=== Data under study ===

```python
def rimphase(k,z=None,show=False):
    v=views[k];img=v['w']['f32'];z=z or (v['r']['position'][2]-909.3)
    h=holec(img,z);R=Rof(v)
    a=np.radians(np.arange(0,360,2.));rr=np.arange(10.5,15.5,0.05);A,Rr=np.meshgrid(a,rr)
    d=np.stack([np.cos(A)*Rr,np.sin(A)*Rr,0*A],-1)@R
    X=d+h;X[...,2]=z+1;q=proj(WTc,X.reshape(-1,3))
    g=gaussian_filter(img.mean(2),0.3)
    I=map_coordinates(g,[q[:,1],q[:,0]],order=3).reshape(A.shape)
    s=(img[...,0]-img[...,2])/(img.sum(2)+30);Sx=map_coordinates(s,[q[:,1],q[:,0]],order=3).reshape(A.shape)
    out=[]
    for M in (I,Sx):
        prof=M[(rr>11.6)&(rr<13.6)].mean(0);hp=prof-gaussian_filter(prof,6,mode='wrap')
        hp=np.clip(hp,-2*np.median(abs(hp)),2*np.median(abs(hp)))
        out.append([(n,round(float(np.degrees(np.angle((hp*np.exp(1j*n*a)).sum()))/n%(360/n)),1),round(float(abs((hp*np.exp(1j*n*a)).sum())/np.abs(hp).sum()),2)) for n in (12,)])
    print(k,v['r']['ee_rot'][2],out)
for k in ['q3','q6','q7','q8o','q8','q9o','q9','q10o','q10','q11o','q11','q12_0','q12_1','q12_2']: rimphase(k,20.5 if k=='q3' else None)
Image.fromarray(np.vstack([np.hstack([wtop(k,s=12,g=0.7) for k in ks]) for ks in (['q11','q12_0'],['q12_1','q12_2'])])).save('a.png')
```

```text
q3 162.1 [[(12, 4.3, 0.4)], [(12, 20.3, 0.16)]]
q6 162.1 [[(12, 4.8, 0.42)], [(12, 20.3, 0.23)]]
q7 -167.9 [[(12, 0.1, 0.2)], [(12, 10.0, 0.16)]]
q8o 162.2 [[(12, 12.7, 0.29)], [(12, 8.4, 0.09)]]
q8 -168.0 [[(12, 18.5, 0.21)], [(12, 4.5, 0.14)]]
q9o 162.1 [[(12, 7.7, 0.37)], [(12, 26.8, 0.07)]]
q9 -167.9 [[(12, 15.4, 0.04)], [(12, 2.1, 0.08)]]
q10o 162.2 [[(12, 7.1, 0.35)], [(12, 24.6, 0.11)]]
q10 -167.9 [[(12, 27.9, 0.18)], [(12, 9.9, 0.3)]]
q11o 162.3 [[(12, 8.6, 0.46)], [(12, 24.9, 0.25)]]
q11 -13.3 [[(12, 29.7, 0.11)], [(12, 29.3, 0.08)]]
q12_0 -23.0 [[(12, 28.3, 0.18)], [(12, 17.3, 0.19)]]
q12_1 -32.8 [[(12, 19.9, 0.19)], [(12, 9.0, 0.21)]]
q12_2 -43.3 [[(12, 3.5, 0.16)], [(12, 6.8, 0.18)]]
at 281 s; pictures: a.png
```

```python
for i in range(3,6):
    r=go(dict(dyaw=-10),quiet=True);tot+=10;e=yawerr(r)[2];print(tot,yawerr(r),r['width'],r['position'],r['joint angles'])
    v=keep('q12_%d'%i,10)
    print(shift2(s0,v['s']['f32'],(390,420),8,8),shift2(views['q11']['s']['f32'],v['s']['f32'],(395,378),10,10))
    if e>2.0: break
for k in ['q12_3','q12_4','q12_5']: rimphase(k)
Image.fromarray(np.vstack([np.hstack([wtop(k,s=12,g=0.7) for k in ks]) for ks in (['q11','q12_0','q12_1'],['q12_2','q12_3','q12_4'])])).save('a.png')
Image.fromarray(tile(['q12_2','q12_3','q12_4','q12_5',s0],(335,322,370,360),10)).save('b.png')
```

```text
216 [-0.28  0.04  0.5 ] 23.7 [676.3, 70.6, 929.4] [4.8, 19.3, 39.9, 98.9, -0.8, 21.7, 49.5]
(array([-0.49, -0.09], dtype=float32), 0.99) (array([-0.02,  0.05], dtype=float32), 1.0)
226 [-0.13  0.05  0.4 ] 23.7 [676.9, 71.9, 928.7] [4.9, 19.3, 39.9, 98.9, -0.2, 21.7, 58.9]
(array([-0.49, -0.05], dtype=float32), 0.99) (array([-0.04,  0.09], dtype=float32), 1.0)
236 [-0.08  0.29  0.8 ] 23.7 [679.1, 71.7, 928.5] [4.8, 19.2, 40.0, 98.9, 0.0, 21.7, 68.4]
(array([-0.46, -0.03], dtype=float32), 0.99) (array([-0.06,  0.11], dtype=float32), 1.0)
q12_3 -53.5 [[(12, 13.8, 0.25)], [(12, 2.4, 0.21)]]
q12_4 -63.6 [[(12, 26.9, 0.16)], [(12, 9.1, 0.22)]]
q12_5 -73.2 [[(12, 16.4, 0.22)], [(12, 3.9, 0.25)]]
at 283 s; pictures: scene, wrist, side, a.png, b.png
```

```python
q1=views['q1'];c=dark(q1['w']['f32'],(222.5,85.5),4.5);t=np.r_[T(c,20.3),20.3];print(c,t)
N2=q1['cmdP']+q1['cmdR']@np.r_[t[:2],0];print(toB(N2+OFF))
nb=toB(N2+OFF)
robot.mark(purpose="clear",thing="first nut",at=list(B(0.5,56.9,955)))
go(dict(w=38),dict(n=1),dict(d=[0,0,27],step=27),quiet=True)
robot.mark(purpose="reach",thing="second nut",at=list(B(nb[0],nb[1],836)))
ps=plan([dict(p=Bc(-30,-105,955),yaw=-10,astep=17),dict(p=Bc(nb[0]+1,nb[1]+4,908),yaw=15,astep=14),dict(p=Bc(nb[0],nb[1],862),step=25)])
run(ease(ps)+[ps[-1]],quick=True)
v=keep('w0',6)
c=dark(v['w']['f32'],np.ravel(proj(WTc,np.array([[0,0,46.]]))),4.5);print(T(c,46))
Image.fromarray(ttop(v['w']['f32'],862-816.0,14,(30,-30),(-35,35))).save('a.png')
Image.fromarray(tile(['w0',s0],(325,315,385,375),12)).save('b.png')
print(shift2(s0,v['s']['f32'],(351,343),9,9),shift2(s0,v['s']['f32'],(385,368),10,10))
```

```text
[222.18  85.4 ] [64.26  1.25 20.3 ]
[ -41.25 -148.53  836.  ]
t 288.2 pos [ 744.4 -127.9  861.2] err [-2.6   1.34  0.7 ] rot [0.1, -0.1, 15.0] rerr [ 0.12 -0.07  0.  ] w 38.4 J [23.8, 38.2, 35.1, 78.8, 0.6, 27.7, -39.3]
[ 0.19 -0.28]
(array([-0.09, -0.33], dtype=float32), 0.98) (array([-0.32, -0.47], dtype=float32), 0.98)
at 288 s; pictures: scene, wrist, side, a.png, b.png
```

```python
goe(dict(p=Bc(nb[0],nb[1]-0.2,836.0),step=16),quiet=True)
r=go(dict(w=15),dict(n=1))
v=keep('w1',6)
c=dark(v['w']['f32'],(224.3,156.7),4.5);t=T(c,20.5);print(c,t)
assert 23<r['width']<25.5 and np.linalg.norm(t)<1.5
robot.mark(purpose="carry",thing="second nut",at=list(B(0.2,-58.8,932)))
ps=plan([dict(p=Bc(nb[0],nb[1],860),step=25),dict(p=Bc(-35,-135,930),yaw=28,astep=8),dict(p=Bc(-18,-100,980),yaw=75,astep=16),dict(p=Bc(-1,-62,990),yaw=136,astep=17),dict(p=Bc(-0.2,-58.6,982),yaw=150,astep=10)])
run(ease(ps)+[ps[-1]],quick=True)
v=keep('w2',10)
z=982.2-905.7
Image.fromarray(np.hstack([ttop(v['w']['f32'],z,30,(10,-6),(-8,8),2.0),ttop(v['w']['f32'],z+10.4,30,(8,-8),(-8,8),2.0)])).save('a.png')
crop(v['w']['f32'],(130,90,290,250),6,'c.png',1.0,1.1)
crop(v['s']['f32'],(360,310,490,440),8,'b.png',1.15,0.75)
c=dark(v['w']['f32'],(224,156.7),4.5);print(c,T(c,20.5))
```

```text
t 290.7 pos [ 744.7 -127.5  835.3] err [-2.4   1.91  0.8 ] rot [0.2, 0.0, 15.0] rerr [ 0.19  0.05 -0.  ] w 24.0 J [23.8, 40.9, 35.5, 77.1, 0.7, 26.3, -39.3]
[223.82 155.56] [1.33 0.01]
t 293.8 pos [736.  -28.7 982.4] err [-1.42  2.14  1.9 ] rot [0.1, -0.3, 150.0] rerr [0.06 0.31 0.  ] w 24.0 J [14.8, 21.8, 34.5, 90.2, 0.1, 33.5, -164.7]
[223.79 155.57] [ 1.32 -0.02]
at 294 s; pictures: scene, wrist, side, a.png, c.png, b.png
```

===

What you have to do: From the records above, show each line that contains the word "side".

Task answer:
at 283 s; pictures: scene, wrist, side, a.png, b.png
at 288 s; pictures: scene, wrist, side, a.png, b.png
at 294 s; pictures: scene, wrist, side, a.png, c.png, b.png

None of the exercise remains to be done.